Die Aufgabe von Pastoral für Menschen mit Gehörlosigkeit
Pastoral für Menschen mit Gehörlosigkeit hat die Aufgabe, Möglichkeiten zu schaffen für möglichst viele Begegnungen von hörenden und hörgeschädigten Menschen – und zwar auf Augenhöhe. In den Diözesen Deutschlands werden unterschiedliche Formen praktiziert, nach denen hörende und gehörlose Menschen miteinander in Beziehung kommen. Überall aber geht es um den Versuch, miteinander das Leben zu gestalten:
- bei Festen und Begegnungen, im Kontakt von Mensch zu Mensch oder von Haus zu Haus (Koinonia);
- im Feiern von Gottesdiensten, in der Sakramentenkatechese und im ganzen kirchlichen Leben (Liturgia);
- in der gelebten Caritas, wo einer dem anderen zu Hilfe kommt und zu leben hilft (Diakonia).
So kann die Frohe Botschaft Jesu von Nazareth bezeugt und verbreitet werden, dass Gott jeden Menschen liebt und unendlich wert schätzt,- egal ob er oder sie mit einer Behinderung lebt oder nicht (Martyria).
Pastoral für Menschen mit Gehörlosigkeit hat zudem die Aufgabe, hörgeschädigten Menschen Raum für Begegnung untereinander zu bieten, wo sie sich treffen und miteinander austauschen können, ohne den Druck, sich in der für sie fremden Lautsprache verständlich machen zu müssen. Menschen mit Hörschädigung brauchen viele Möglichkeiten, mit anderen Hörgeschädigten zusammen zu sein, um hier Identität und Lebensmut zu schöpfen. Nur wenn das gelingt, können sie sich andererseits auch immer wieder der Anstrengung der Integration in die hörende Welt stellen.
Verband der katholischen Gehörlosen Deutschlands
Die katholischen Vereine und Gruppierungen gehörloser Menschen in den Bistümern Deutschlands sind bundesweit im Verband der katholischen Gehörlosen Deutschlands (VKGD) vereint. Der Verband organisiert geistliche Besinnungstage, Wallfahrten und Versammlungen sowohl auf Bundes- als auch auf Bistumsebene. Er fördert den Informationsfluß, den Kontakt und die Vernetzung von Menschen mit Gehörlosigkeit untereinander und zu den Seelsorgestellen in den verschiedenen Bistümern.
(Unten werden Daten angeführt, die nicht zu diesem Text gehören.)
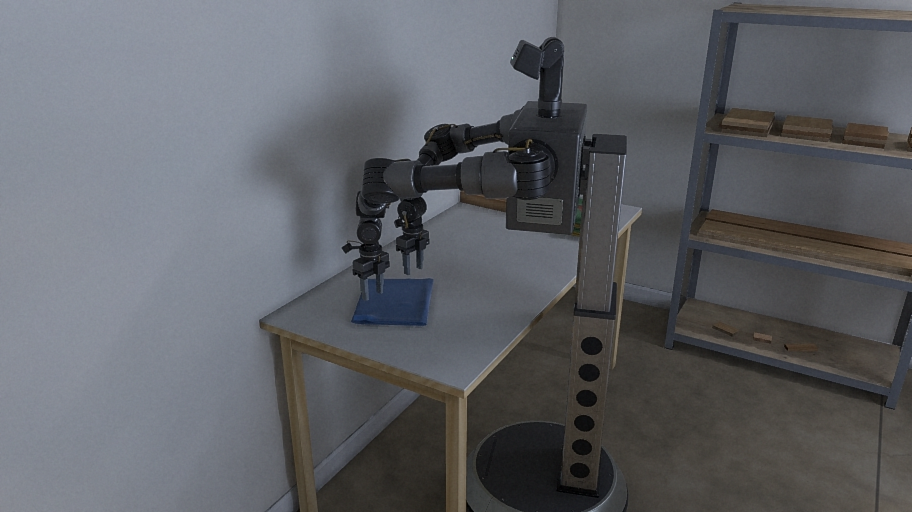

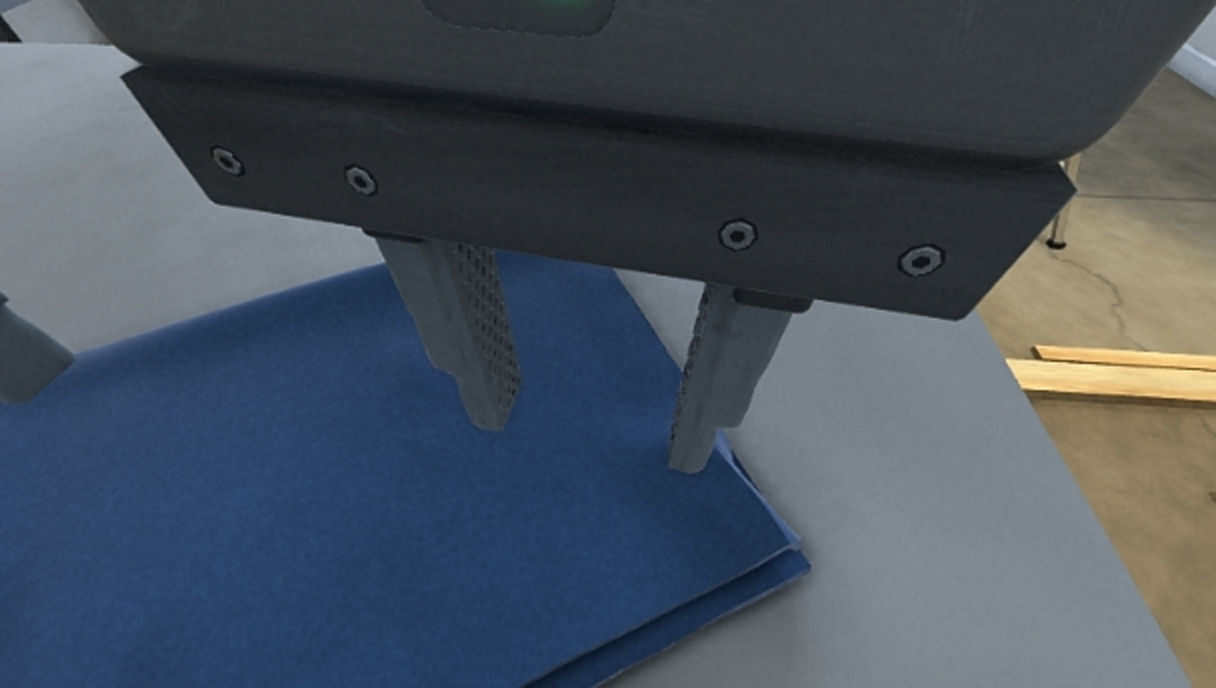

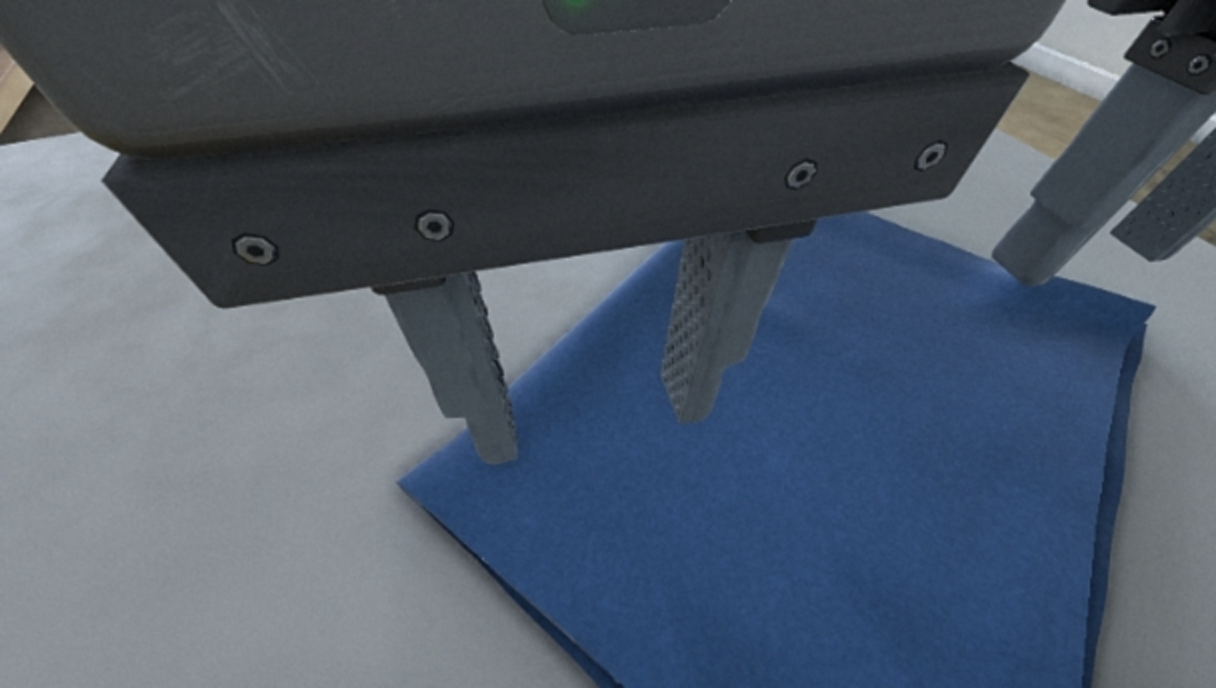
Der Fachbereich Menschen mit Gehörlosigkeit
Der Fachbereich Menschen mit Gehörlosigkeit in der Arbeitsstelle dient der Begleitung der Pastoral für Menschen mit Gehörlosigkeit im Gebiet der deutschen Bischofskonferenz (DBK) und ist in den vier Aufgabenfeldern der Arbeitsstelle tätig:
- Jahrestagung: Jährliche Konferenzen und Fachtagungen der Gehörlosenseelsorger der Bistümer Deutschlands.
- Zusatzqualifikation: Durchführung von Ausbildungslehrgängen für pastorale Kräfte, die im Auftrag ihres Bistums in die Pastoral für Menschen mit Hörschädigung einsteigen möchten.
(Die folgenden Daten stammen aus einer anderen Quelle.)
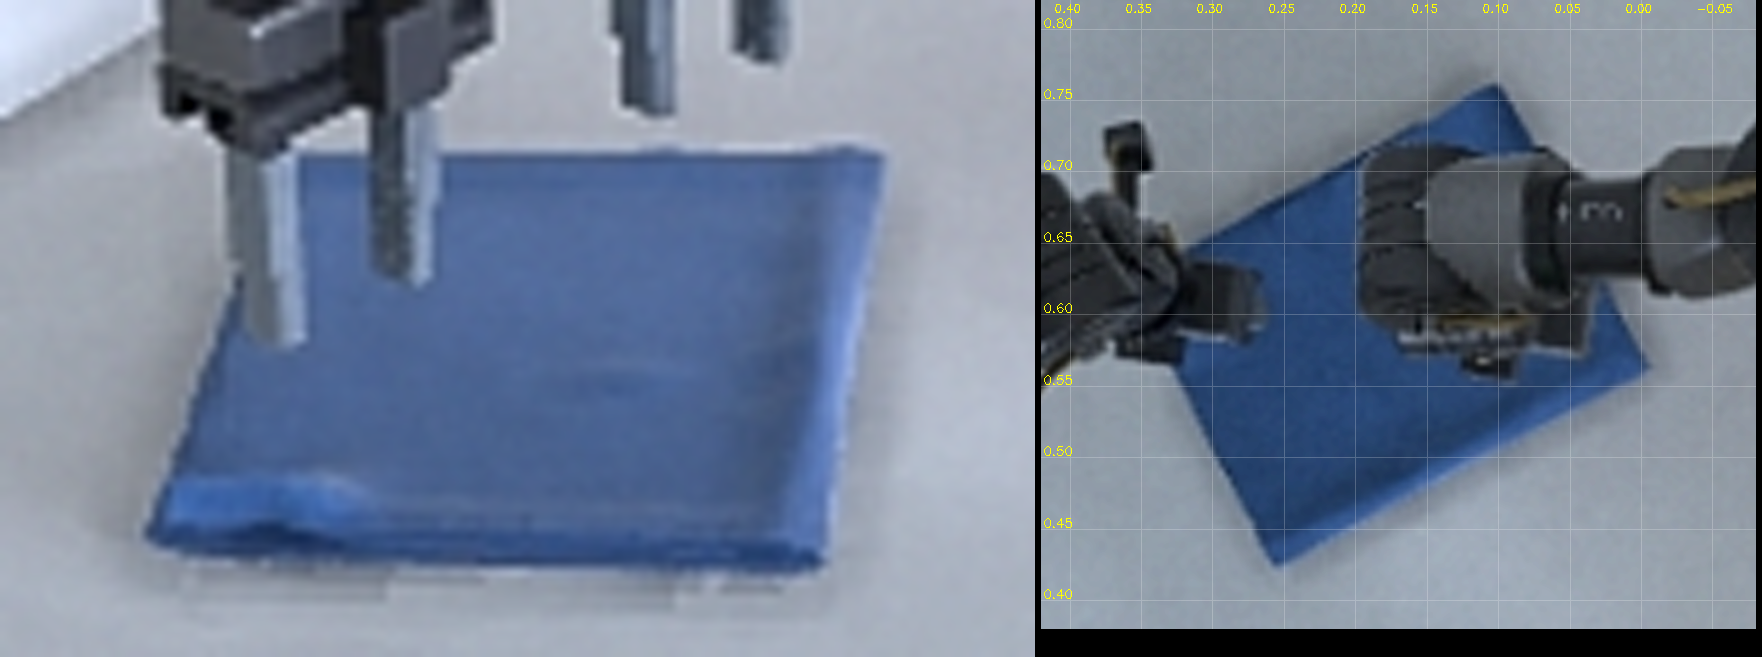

- Fachzeitschrift: Fachliche Artikel und Buchbesprechungen sowie Berichte über pastorale Maßnahmen und Veranstaltungstermine der Hörgeschädigtenpastoral in der Zeitschrift Behinderung und Pastoral.
- Öffentlichkeit: Der Fachbereich Menschen mit Gehörlosigkeit in der Arbeitsstelle nimmt auf Bundesebene die Vertretung der Gehörlosenpastoral nach außen wahr: sowohl in das öffentliche Leben von Politik, Medien, Kultur und Kirchen hinein als auch innerhalb der katholischen Kirche selbst.